1. A higher annual tax deduction of up to Rs. 50,000 Under Section 80CCD of the Income Tax Act of 1961, investments in NPS are eligible for an extra tax deduction of Rs 50,000. Consider this tax benefit as a "bonus investment" in your retirement account. In that case, this additional investment could have a considerable impact on your retirement fund during the ensuing 25 to 30 years. Another way to look at it is that the tax savings increase your take-home pay and enable you to invest in more possibilities to reduce your taxes.
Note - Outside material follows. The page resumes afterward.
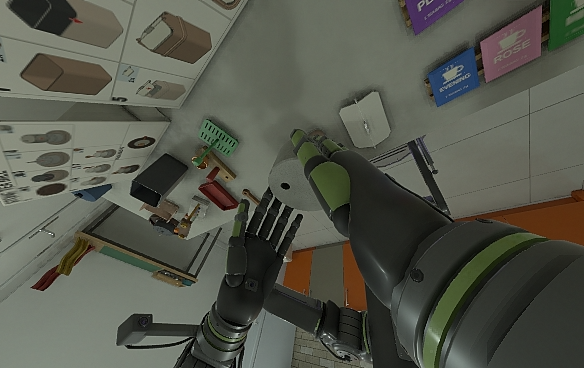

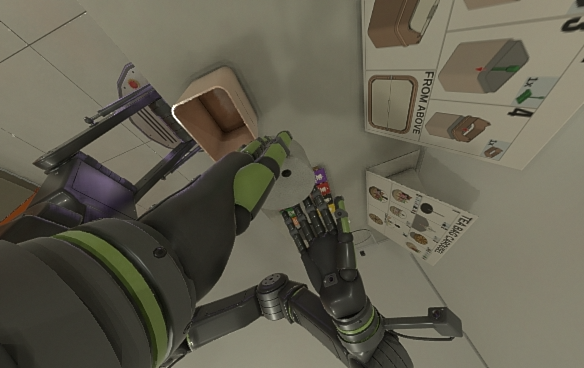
2. When your money reaches maturity, it won't be subject to taxes. According to existing tax legislation, NPS investors are permitted to withdraw 60% of the corpus tax-free at maturity. There is no tax owed at the time of purchase, but you must buy an annuity to cover the remaining 40%. As a result, the entire withdrawal is tax-free. Only the monthly annuity payments you receive will be subject to tax. Even this income would be limited by the basic tax exemption amount, so only a portion of it would be taxed. Government NPS taxation regulations have become increasingly enticing to investors over time. With the same tax treatment as PPF and EPF, NPS is a competitive investment for a young investor.


3. Investments with low costs and strict regulations In programmes like equity-linked savings schemes (ELSS) and unit-linked insurance plans (ULIP), fund management fees can range from 1 percent to 2 percent. NPS fees, in contrast, are 0.01 percent of the asset under management (AUM). The regulatory body PFRDA also actively regulates and oversees NPS. This suggests that your rights and interests are always protected. This is crucial due to the long-term nature of investments and the critical significance of the financial goal for which you're investing your hard-earned money.
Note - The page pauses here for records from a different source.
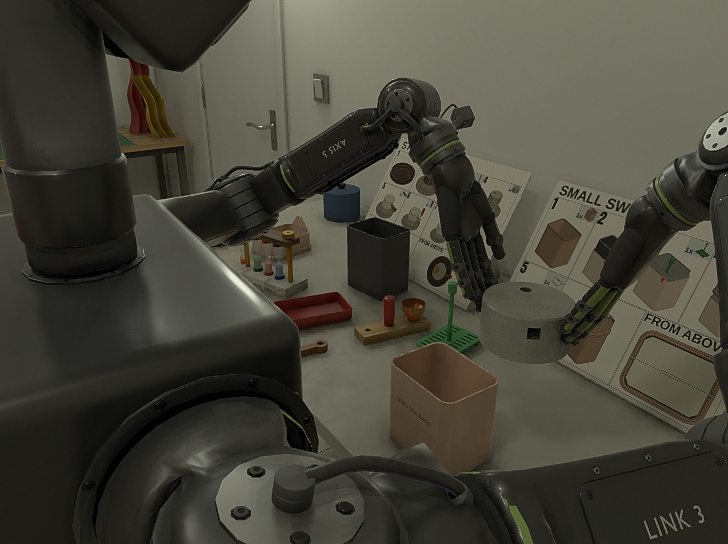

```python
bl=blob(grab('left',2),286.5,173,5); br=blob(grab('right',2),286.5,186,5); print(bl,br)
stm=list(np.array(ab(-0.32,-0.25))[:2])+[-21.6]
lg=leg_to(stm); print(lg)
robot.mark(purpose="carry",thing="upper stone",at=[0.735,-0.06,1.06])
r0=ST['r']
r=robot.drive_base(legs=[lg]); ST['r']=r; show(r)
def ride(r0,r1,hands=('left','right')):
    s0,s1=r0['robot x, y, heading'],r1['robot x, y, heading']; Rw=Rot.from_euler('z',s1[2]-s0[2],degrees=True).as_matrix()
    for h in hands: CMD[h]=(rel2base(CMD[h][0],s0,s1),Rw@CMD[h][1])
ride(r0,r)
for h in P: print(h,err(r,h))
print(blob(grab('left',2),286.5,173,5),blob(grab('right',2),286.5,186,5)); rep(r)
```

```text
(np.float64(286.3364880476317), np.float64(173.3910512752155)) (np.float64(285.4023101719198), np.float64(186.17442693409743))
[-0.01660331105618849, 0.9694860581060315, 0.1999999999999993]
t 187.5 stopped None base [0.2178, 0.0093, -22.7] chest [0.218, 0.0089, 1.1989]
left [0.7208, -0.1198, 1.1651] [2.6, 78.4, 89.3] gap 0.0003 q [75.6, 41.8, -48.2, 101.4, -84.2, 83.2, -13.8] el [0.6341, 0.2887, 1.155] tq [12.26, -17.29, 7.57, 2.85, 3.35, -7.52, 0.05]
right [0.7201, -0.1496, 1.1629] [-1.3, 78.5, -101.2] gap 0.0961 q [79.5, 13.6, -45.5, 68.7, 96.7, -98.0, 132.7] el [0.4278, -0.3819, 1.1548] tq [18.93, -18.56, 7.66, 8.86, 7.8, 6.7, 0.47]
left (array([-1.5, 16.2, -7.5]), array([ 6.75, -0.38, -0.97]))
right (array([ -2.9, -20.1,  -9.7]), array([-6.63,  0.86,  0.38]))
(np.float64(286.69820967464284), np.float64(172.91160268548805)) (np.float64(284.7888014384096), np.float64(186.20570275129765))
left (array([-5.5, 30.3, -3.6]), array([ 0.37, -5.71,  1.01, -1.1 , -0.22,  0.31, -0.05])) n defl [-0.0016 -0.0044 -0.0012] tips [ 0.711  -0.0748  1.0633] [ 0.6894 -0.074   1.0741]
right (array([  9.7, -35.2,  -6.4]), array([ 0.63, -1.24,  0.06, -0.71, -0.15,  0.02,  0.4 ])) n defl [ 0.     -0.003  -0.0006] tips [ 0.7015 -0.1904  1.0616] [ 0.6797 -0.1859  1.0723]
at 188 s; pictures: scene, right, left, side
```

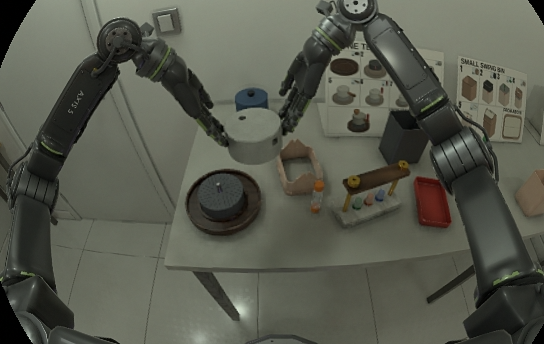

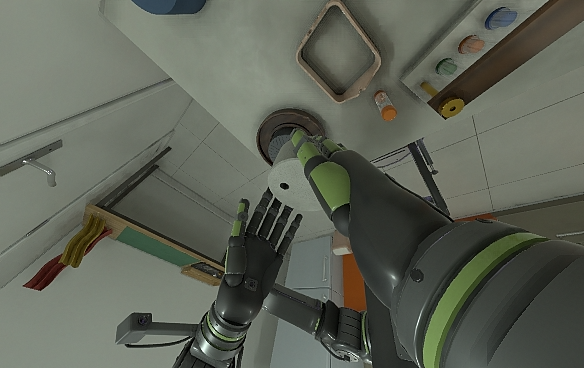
4. A variety of alternatives for asset allocation and fund management You can choose from a range of fund managers and fund allocation options with NPS. If you're choosing a fund manager, you can quickly review the past performance of each fund to help you decide. If you see a decline in performance after investing, it is simple to switch funds online in the middle. When it comes to fund allocation, you can select between active and automatic asset allocation. Planning an equity allocation of up to 75% is possible if you are an informed investor who is familiar with how markets work. However, auto allocation will automatically balance your asset allocation based on your age if you are a passive investor.
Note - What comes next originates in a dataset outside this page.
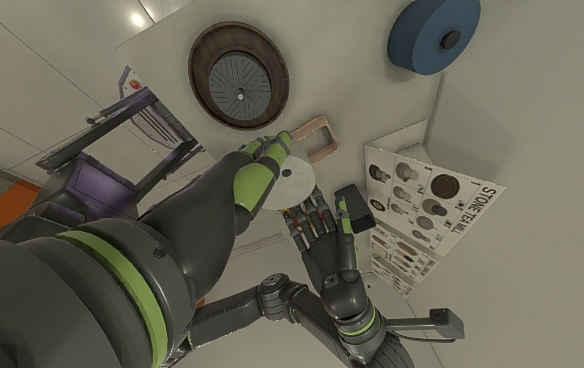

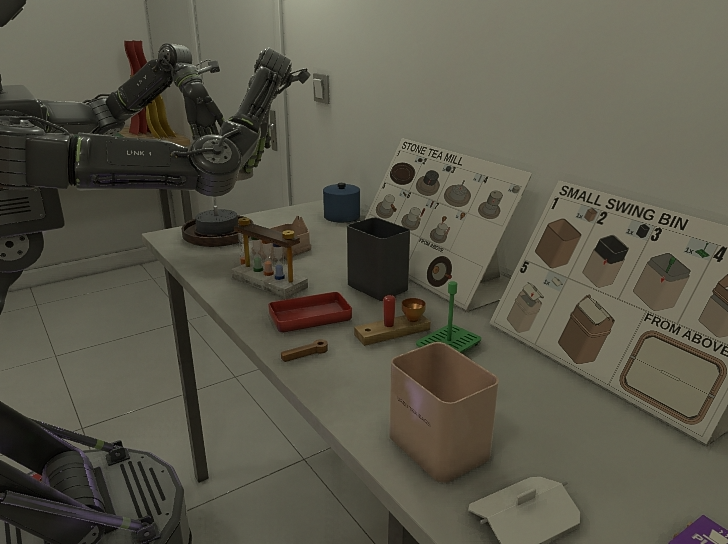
5. NPS becomes a wise retirement investment due to the lengthy lock-in period. Young investors may find it challenging to think about or even consider retirement, yet this mindset could jeopardise their retirement age and corpus. Let's get this straight: if you start saving for retirement in your early 40s, you will lose out on the power of compounding. The more money you'll need to set away each month the later you start saving for retirement, which is bad for both you and your savings. Unlike other investments, the money you invest in NPS is locked in until you turn 60, making it a wonderful method to multiply your funds. Although it can seem like a disadvantage for you as a new investor, it is not. Yet how? The lock-in period guards you against the temptation to spend your arduously saved retirement funds on unnecessary spending and frivolous products.